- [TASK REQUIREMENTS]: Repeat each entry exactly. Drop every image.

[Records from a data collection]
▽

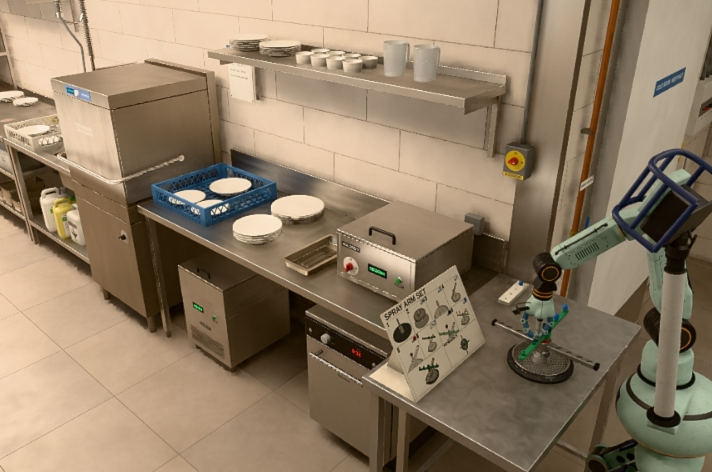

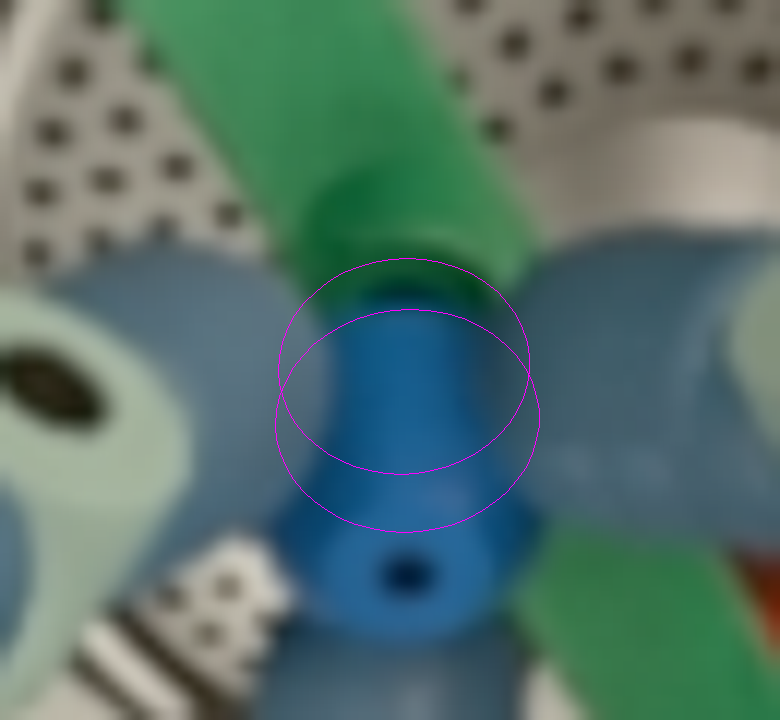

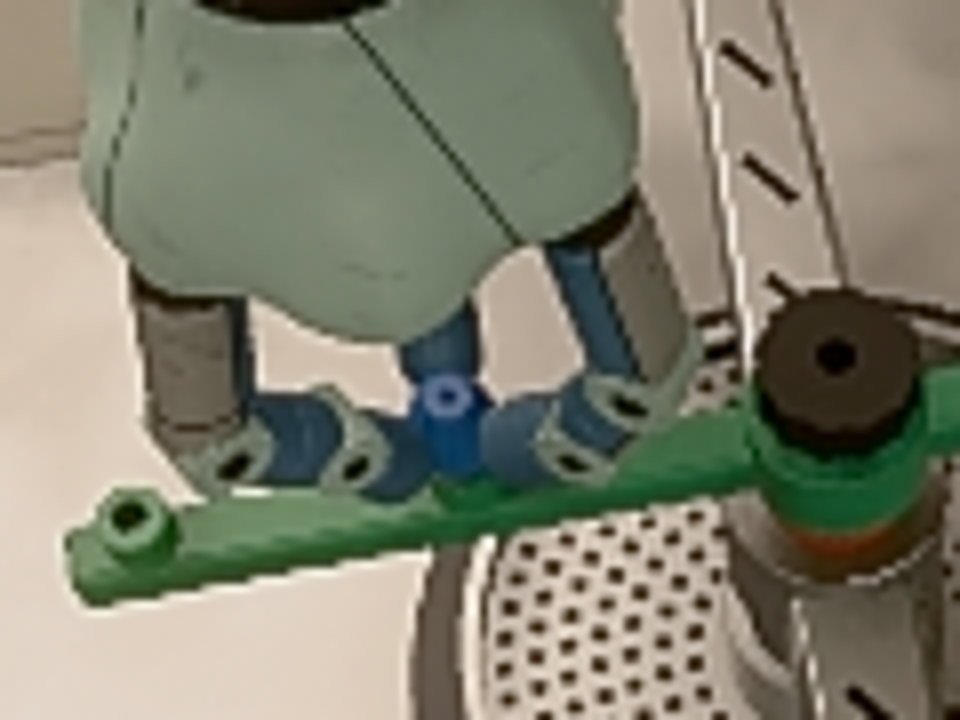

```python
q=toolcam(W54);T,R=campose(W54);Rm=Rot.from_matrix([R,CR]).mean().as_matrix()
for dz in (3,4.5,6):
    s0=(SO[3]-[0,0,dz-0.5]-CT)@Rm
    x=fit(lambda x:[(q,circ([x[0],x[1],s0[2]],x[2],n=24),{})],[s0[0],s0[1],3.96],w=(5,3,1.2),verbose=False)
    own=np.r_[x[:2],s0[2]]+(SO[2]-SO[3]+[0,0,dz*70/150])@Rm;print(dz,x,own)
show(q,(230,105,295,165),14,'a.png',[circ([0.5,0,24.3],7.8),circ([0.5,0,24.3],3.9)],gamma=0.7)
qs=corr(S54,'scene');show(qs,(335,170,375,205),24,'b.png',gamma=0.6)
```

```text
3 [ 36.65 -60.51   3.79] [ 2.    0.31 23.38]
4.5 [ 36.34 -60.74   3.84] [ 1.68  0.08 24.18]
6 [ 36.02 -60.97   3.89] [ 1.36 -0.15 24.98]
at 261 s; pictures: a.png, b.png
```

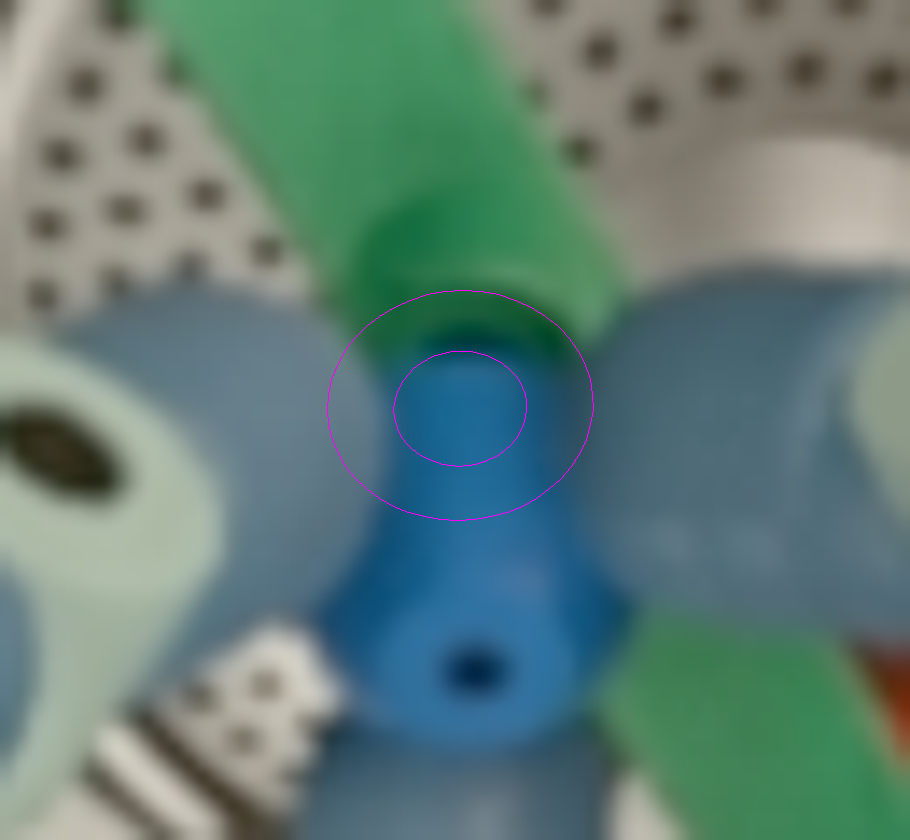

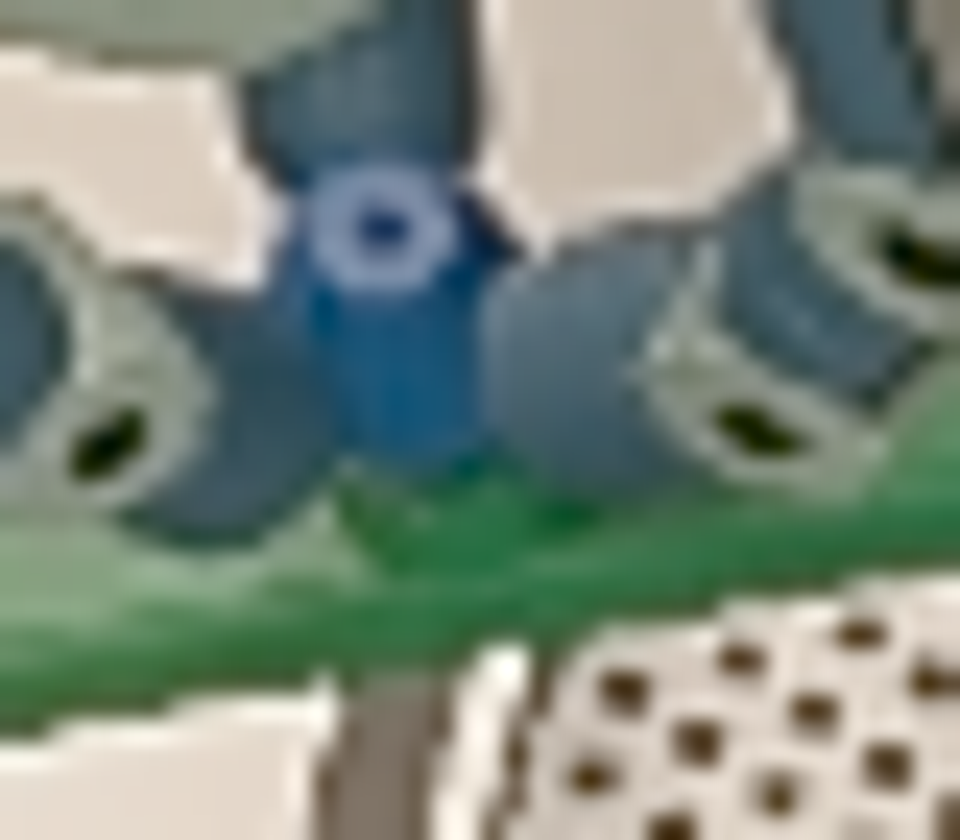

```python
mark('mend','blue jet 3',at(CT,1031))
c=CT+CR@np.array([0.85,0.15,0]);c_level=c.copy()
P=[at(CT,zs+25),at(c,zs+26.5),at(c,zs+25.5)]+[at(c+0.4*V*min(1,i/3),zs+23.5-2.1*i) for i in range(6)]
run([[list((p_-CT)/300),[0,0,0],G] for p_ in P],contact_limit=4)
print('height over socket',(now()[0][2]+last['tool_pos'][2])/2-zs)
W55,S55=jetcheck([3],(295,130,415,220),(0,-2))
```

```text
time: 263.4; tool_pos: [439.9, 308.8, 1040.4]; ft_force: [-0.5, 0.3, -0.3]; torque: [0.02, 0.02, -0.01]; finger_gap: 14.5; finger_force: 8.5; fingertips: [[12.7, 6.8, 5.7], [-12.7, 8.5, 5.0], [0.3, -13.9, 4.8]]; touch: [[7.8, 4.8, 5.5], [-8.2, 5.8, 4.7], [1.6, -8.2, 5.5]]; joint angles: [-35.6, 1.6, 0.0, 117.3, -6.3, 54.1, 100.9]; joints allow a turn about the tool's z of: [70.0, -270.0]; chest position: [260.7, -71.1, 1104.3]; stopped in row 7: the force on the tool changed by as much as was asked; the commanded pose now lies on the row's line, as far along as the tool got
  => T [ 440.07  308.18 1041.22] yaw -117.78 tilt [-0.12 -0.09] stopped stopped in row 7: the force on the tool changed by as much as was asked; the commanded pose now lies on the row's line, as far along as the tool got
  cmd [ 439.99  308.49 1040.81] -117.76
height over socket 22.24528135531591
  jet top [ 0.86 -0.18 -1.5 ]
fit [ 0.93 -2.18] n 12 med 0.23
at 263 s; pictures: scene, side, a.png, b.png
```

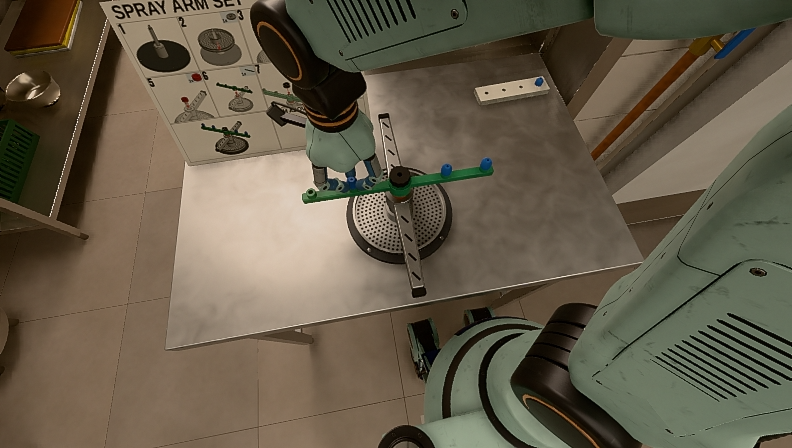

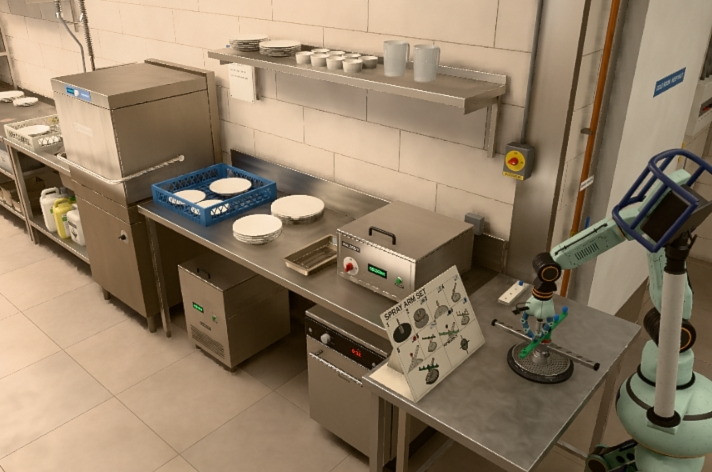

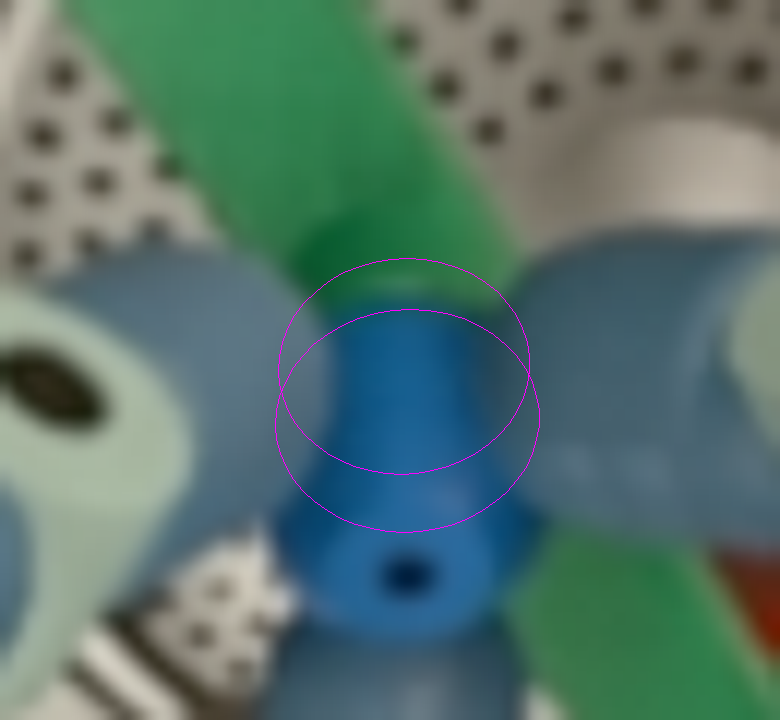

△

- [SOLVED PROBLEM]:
```python
q=toolcam(W54);T,R=campose(W54);Rm=Rot.from_matrix([R,CR]).mean().as_matrix()
for dz in (3,4.5,6):
    s0=(SO[3]-[0,0,dz-0.5]-CT)@Rm
    x=fit(lambda x:[(q,circ([x[0],x[1],s0[2]],x[2],n=24),{})],[s0[0],s0[1],3.96],w=(5,3,1.2),verbose=False)
    own=np.r_[x[:2],s0[2]]+(SO[2]-SO[3]+[0,0,dz*70/150])@Rm;print(dz,x,own)
show(q,(230,105,295,165),14,'a.png',[circ([0.5,0,24.3],7.8),circ([0.5,0,24.3],3.9)],gamma=0.7)
qs=corr(S54,'scene');show(qs,(335,170,375,205),24,'b.png',gamma=0.6)
```

```text
3 [ 36.65 -60.51   3.79] [ 2.    0.31 23.38]
4.5 [ 36.34 -60.74   3.84] [ 1.68  0.08 24.18]
6 [ 36.02 -60.97   3.89] [ 1.36 -0.15 24.98]
at 261 s; pictures: a.png, b.png
```



```python
mark('mend','blue jet 3',at(CT,1031))
c=CT+CR@np.array([0.85,0.15,0]);c_level=c.copy()
P=[at(CT,zs+25),at(c,zs+26.5),at(c,zs+25.5)]+[at(c+0.4*V*min(1,i/3),zs+23.5-2.1*i) for i in range(6)]
run([[list((p_-CT)/300),[0,0,0],G] for p_ in P],contact_limit=4)
print('height over socket',(now()[0][2]+last['tool_pos'][2])/2-zs)
W55,S55=jetcheck([3],(295,130,415,220),(0,-2))
```

```text
time: 263.4; tool_pos: [439.9, 308.8, 1040.4]; ft_force: [-0.5, 0.3, -0.3]; torque: [0.02, 0.02, -0.01]; finger_gap: 14.5; finger_force: 8.5; fingertips: [[12.7, 6.8, 5.7], [-12.7, 8.5, 5.0], [0.3, -13.9, 4.8]]; touch: [[7.8, 4.8, 5.5], [-8.2, 5.8, 4.7], [1.6, -8.2, 5.5]]; joint angles: [-35.6, 1.6, 0.0, 117.3, -6.3, 54.1, 100.9]; joints allow a turn about the tool's z of: [70.0, -270.0]; chest position: [260.7, -71.1, 1104.3]; stopped in row 7: the force on the tool changed by as much as was asked; the commanded pose now lies on the row's line, as far along as the tool got
  => T [ 440.07  308.18 1041.22] yaw -117.78 tilt [-0.12 -0.09] stopped stopped in row 7: the force on the tool changed by as much as was asked; the commanded pose now lies on the row's line, as far along as the tool got
  cmd [ 439.99  308.49 1040.81] -117.76
height over socket 22.24528135531591
  jet top [ 0.86 -0.18 -1.5 ]
fit [ 0.93 -2.18] n 12 med 0.23
at 263 s; pictures: scene, side, a.png, b.png
```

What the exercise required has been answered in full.